Patients with Korsakoff syndrome tend to confabulate most within the episodic/autobiographical memory domain.15 Although both spontaneous and provoked confabulations have been described in patients with Korsakoff syndrome, provoked confabulations are more common.14,15 Curiously, however, most neuroanatomical correlations have been established for the spontaneous confabulations less commonly seen in Korsakoff syndrome. Anatomical areas of the brain affected in patients with Korsakoff syndrome typically involve diencephalic regions such as the mammillary bodies and the region enclosed by the anterior and mediodorsal thalamic nuclei. Lesions in the medial thalamic nuclei are believed to give rise to spontaneous confabulations in patients with Korsakoff syndrome. These nuclei contain projections to and from the posterior orbitofrontal cortex.14,15

Alzheimer disease

In addition to the well-known memory problems seen in patients with AD, so-called intrusions are also frequently observed in these individuals.
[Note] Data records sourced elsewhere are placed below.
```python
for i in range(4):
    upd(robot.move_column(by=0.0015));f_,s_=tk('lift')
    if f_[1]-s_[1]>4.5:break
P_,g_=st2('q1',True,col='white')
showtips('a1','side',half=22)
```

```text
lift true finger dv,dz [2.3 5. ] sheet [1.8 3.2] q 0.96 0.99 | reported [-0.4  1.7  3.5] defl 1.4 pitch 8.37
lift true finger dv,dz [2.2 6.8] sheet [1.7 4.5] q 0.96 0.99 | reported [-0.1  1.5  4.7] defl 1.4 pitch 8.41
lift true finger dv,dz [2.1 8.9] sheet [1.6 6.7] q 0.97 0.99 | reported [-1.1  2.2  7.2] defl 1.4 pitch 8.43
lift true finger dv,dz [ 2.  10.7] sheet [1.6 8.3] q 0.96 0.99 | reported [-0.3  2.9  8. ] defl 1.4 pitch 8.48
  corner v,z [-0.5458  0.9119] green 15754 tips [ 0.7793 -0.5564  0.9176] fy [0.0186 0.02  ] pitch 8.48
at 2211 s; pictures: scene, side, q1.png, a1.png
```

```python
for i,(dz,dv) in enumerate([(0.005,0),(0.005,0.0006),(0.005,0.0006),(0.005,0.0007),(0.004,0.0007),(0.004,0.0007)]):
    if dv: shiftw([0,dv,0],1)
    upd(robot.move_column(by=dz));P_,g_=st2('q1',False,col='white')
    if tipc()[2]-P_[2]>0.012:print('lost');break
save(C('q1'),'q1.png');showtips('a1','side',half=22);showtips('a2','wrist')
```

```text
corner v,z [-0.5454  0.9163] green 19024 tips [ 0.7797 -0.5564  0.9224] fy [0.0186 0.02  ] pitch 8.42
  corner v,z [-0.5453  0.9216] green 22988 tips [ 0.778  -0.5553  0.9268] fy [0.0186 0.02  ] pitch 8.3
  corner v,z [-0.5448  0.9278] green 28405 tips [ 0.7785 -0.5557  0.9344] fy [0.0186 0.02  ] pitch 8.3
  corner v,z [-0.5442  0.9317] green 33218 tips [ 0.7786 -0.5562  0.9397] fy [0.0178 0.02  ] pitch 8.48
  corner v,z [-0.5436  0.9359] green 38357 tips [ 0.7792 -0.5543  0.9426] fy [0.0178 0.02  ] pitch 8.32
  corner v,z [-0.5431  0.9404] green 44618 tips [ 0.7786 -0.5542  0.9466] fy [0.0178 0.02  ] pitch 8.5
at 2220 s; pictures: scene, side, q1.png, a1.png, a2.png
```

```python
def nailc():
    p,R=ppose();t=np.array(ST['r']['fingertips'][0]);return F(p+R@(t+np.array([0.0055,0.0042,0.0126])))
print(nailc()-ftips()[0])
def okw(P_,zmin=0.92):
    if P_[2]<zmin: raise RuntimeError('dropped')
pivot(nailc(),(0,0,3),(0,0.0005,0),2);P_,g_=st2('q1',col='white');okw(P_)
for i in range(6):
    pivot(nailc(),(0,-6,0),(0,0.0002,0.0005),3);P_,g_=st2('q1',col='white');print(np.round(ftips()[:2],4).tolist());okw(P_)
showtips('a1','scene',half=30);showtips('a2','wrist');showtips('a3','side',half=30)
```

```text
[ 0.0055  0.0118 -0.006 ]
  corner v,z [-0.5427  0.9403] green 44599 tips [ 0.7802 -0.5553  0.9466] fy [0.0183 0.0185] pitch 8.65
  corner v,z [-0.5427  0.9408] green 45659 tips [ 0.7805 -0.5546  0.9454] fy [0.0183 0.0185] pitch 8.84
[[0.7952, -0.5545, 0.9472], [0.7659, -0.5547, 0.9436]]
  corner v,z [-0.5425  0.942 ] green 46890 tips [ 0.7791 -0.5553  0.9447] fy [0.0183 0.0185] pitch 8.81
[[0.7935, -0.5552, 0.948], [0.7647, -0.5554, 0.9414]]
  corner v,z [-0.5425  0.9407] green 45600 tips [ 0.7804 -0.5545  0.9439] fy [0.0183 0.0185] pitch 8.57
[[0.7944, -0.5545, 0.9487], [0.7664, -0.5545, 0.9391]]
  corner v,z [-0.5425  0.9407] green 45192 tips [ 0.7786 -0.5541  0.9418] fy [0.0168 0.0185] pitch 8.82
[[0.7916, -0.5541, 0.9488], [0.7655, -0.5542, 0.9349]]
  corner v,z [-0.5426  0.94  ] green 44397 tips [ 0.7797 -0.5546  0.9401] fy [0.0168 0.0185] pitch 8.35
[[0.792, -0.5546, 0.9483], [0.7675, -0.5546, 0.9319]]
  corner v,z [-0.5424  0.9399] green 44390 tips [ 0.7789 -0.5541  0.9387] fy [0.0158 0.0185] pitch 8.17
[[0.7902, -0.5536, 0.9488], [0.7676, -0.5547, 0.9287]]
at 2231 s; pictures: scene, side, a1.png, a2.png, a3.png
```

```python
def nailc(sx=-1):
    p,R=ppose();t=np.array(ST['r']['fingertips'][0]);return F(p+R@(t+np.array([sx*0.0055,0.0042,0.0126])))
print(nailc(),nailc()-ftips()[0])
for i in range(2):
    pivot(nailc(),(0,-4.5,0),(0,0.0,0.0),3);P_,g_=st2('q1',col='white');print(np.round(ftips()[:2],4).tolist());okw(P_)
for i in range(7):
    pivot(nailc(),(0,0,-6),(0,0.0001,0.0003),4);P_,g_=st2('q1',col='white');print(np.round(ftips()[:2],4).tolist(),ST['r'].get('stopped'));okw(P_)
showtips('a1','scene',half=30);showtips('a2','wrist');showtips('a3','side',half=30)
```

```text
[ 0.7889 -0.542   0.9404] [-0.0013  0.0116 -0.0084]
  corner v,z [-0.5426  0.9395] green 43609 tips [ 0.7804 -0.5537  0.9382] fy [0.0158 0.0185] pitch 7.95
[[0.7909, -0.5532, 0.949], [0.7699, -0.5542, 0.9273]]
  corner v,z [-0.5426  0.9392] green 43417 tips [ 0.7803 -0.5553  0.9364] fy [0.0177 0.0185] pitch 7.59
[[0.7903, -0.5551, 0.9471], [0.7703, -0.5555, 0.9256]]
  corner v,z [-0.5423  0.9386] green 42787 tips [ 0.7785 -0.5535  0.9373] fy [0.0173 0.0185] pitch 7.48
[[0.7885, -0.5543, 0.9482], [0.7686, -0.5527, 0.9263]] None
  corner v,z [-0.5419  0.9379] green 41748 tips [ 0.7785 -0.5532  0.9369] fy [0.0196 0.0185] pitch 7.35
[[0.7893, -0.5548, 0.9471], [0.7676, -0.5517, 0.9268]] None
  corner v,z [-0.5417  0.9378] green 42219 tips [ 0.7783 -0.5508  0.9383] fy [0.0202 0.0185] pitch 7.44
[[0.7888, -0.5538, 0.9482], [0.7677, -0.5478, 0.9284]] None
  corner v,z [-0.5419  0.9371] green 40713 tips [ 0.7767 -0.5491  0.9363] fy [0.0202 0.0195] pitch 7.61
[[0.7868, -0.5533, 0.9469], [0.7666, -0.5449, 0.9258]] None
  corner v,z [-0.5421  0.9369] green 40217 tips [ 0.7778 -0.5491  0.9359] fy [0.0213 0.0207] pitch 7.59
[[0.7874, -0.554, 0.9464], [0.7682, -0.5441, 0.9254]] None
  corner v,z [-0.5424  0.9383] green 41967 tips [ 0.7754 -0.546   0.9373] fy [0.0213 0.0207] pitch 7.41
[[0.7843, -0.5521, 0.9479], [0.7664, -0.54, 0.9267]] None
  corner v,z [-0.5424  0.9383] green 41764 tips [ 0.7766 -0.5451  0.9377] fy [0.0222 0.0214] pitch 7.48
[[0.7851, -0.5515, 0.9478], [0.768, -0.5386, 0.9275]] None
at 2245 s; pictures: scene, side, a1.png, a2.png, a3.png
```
Intrusions are defined as unintentional productions of inappropriate responses in a memory task, and they have similarities to provoked confabulations.24,45,46 A recent study suggests that intrusions in patients with AD may be the result of interference of strongly represented, over-learned material in episodic memory.46 For example, if patients with AD are told to remember a deliberately altered version of a well-known fairy tale—such as “Goldilocks and the Four Bears”—they will often recount the story in their habitual, over-learned mode as “Goldilocks and the Three Bears.” Some neuropsychologists consider such intrusions as essentially provoked confabulations.

More recently—and perhaps more relevantly for psychiatrists—confabulation in AD has been associated with psychotic features and aggressive behavior. Lee and associates17 studied 32 AD patients and 10 healthy controls and found that those with AD confabulated in response to all types of questions tested, including personal episodic memory, orientation to time, and future planning. However, those patients who also demonstrated delusional and/or aggressive behavior showed significantly more provoked confabulations than nondelusional and nonaggressive AD patients.17 Whether these results demonstrate that provoked confabulations in AD patients differ from those seen in other conditions, or whether delusions and aggression simply aggravate mechanisms that underlie all provoked confabulations requires further investigation.